Sema Kökün'ün taş baskı ile tanışması, anneannesine ait eski bir sandıkta saklı geleneksel Türk motiflerine sahip ahşap kalıp bulmasıyla başlayan tesadüfi bir keşifle oldu. 1917'de Üsküp'ten gelen bu büyüleyici buluntu, içinde yatan sanatın tohumlarını atarak onu taş baskı dünyasına doğru heyecan verici bir yolculuğa çıkardı.
Çeşitli kitaplar okuyarak ve kurslara katılarak taş baskı hakkında derinlemesine bilgi edinen Kökün, merakının onu Türkiye'nin önemli el sanatı merkezlerinden biri olan Tokat'a kadar götürmesini sağladı. Burada dönemin usta sanatçılarından dersler alarak taş baskı kalıpları hazırlama, doğal boyalar kullanma ve farklı kumaş türleriyle çalışma konusunda deneyim kazandı. Her bir motifin kendine özgü hikayesi ve kültürel önemi, Kökün'ün bu sanat dalının tarihçesi ve coğrafi işaretleri üzerine daha fazla araştırma yapmasına vesile oldu.

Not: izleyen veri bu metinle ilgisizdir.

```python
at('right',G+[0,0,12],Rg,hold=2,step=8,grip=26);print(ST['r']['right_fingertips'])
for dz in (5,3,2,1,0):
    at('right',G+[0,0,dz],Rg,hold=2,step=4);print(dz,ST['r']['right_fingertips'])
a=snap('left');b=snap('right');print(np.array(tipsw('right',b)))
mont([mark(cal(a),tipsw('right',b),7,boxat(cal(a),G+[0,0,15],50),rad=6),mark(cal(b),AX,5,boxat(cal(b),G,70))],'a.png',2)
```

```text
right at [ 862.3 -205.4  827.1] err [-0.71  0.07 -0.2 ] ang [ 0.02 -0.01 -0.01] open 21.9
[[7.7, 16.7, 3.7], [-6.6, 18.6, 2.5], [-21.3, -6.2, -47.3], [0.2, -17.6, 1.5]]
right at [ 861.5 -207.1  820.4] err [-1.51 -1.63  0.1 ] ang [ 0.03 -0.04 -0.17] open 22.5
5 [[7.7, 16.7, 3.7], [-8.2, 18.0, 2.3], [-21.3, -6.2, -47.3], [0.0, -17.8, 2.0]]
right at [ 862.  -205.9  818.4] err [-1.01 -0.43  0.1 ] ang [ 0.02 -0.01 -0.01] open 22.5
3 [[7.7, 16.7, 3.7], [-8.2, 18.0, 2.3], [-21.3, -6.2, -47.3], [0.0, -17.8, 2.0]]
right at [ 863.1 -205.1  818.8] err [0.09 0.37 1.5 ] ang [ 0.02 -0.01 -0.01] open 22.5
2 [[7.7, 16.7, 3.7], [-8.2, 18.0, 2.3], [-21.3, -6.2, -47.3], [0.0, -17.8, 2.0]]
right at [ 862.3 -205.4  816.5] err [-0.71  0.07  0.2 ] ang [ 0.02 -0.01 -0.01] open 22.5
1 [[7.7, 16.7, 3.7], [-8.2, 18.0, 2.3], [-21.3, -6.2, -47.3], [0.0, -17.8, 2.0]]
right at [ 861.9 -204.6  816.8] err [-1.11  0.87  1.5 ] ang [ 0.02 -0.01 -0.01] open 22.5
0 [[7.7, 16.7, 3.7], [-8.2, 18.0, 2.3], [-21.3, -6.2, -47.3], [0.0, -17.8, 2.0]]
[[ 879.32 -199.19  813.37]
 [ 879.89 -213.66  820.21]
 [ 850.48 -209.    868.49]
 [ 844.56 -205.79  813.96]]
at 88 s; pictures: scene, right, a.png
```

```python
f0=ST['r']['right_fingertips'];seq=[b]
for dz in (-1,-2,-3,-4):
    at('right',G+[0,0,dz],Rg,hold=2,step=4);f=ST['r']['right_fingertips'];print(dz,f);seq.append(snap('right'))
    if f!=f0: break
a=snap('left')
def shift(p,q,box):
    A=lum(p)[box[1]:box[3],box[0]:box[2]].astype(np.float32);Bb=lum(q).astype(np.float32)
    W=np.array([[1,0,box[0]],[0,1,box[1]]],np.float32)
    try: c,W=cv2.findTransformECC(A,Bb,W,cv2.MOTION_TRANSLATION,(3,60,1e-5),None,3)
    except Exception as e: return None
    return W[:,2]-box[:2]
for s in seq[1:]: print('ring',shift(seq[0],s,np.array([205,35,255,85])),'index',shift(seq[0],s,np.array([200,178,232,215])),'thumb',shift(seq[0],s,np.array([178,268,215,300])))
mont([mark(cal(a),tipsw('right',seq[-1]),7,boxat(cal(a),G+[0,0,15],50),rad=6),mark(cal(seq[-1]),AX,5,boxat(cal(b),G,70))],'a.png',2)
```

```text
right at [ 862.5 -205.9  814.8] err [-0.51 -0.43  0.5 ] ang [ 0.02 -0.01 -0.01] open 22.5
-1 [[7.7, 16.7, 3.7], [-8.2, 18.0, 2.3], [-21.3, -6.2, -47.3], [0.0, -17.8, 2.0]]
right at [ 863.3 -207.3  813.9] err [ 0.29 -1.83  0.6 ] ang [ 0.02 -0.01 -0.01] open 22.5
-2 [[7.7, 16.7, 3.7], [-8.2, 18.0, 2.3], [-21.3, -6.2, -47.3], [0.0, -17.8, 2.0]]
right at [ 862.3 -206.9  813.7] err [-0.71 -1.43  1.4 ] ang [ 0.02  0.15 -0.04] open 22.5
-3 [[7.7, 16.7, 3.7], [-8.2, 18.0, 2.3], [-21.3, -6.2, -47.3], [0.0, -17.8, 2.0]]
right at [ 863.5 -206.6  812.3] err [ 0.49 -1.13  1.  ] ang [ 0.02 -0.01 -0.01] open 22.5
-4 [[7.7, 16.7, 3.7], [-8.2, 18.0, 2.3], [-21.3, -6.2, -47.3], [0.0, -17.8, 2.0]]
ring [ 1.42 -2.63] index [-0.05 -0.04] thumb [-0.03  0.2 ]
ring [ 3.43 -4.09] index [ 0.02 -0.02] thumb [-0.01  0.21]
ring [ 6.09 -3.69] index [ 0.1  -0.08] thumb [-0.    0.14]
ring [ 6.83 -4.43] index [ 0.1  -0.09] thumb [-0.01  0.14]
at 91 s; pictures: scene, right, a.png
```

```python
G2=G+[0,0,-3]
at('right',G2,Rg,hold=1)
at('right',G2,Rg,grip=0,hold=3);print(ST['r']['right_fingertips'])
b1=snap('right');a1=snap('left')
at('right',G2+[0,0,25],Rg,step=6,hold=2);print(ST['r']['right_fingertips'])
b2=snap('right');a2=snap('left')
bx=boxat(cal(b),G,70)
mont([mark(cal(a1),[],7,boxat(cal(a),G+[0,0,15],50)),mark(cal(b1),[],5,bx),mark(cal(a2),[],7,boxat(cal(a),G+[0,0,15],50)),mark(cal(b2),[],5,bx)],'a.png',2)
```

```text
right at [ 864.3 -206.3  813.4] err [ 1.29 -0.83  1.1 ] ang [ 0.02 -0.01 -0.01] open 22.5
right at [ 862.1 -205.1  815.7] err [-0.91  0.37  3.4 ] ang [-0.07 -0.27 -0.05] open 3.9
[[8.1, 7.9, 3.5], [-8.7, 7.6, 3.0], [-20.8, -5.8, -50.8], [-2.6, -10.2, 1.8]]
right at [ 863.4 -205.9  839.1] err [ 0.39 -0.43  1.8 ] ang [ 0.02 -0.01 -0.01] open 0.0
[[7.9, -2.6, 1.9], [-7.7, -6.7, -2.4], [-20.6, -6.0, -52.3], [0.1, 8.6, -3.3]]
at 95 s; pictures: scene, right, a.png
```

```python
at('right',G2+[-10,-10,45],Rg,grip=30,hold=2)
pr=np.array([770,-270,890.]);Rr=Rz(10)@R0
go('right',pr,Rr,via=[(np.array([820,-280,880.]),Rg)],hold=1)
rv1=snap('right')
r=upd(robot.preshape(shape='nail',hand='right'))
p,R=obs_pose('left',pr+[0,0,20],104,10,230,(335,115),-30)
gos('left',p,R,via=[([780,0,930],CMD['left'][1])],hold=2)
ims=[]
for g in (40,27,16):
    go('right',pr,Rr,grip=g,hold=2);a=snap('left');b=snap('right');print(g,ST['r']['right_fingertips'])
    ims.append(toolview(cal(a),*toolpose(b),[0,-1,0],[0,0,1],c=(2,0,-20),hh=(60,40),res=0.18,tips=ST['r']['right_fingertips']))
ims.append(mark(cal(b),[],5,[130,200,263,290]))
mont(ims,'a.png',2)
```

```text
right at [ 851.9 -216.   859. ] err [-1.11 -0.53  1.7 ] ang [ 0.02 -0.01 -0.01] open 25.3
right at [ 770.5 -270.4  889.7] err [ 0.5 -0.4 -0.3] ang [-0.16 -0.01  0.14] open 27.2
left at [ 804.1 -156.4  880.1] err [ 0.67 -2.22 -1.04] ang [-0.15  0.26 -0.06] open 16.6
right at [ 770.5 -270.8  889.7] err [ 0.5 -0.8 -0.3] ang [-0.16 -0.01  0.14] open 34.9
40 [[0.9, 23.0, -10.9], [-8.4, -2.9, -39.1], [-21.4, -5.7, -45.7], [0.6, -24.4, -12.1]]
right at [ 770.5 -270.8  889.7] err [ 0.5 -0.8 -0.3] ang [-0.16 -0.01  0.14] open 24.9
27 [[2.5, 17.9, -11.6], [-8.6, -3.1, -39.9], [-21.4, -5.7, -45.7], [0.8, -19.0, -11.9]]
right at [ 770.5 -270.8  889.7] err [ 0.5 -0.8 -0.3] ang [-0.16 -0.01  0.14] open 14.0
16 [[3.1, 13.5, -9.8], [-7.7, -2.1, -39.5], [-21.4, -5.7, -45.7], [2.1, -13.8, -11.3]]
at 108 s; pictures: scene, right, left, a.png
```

Yıllar süren emek ve deneyimini bugün "Kırmızı Sanat Evi" aracılığıyla geleneksel el sanatlarına ilgi duyan herkesle paylaşan Sema Kökün, taş baskının unutulmaya yüz tutmuş güzelliklerini gün yüzüne çıkarıyor. Onun çalışmaları, sadece bir sanat eseri olmaktan öte, Türk kültürünün zengin dokusunu ve geçmişini gelecek nesillere aktarma misyonunu taşıyor.